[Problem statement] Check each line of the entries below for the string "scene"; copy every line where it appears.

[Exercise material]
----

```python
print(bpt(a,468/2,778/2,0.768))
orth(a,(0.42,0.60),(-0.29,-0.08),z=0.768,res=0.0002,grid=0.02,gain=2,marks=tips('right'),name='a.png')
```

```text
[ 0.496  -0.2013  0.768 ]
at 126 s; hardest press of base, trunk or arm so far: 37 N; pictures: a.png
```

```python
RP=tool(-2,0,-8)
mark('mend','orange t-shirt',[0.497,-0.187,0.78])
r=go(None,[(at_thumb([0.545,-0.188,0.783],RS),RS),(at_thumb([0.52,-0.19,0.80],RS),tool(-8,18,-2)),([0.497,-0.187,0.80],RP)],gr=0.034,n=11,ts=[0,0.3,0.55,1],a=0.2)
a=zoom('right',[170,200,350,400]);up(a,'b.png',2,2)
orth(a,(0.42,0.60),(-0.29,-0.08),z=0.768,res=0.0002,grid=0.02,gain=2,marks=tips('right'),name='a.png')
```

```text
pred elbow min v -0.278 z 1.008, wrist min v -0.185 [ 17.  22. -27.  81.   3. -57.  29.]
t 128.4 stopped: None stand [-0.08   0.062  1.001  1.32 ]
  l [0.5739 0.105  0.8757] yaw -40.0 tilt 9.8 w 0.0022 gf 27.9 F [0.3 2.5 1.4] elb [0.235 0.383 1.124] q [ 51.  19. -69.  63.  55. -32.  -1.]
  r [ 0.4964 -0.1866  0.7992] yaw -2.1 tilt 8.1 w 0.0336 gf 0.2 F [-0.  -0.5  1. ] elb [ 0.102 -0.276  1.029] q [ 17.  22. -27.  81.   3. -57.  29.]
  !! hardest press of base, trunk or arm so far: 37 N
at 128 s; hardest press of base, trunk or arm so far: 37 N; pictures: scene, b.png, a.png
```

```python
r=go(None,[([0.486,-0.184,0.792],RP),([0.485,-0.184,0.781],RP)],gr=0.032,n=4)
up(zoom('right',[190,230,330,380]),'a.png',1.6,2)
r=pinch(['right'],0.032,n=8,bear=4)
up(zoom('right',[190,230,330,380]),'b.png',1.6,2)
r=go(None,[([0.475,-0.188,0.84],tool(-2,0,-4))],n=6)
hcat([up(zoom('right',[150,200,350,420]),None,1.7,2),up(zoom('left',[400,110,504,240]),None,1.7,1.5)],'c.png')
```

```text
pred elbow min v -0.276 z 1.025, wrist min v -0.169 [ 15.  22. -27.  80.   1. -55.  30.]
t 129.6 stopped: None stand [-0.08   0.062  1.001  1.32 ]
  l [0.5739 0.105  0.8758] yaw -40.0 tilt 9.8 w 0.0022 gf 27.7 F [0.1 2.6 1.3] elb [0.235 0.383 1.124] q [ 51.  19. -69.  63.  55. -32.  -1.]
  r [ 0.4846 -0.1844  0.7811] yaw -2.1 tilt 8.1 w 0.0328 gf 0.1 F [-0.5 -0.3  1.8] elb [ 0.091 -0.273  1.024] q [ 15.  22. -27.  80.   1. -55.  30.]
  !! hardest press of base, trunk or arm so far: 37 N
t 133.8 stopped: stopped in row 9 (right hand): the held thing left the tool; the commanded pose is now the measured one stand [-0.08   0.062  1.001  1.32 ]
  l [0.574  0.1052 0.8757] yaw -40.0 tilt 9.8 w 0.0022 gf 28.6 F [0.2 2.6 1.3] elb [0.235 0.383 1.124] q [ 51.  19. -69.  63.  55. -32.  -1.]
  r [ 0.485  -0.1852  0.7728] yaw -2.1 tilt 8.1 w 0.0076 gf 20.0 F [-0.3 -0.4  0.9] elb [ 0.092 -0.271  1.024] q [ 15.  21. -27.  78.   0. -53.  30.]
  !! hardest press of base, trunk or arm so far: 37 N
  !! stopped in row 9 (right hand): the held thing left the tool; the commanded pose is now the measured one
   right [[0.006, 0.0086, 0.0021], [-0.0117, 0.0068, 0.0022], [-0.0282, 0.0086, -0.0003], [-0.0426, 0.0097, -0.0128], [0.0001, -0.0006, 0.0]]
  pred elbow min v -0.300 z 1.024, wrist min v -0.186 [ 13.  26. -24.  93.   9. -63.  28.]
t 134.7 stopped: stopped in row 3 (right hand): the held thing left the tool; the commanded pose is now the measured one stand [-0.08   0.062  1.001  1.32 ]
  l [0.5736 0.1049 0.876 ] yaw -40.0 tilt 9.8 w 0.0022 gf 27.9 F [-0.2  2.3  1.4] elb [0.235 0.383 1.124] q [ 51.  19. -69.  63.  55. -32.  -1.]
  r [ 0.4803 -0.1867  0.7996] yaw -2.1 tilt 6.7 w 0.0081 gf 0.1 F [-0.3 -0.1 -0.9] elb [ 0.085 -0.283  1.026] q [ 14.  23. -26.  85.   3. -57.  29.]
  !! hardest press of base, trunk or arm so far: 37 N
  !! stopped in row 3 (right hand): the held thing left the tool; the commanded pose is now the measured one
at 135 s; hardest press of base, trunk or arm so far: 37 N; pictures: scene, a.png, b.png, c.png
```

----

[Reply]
at 128 s; hardest press of base, trunk or arm so far: 37 N; pictures: scene, b.png, a.png
at 135 s; hardest press of base, trunk or arm so far: 37 N; pictures: scene, a.png, b.png, c.png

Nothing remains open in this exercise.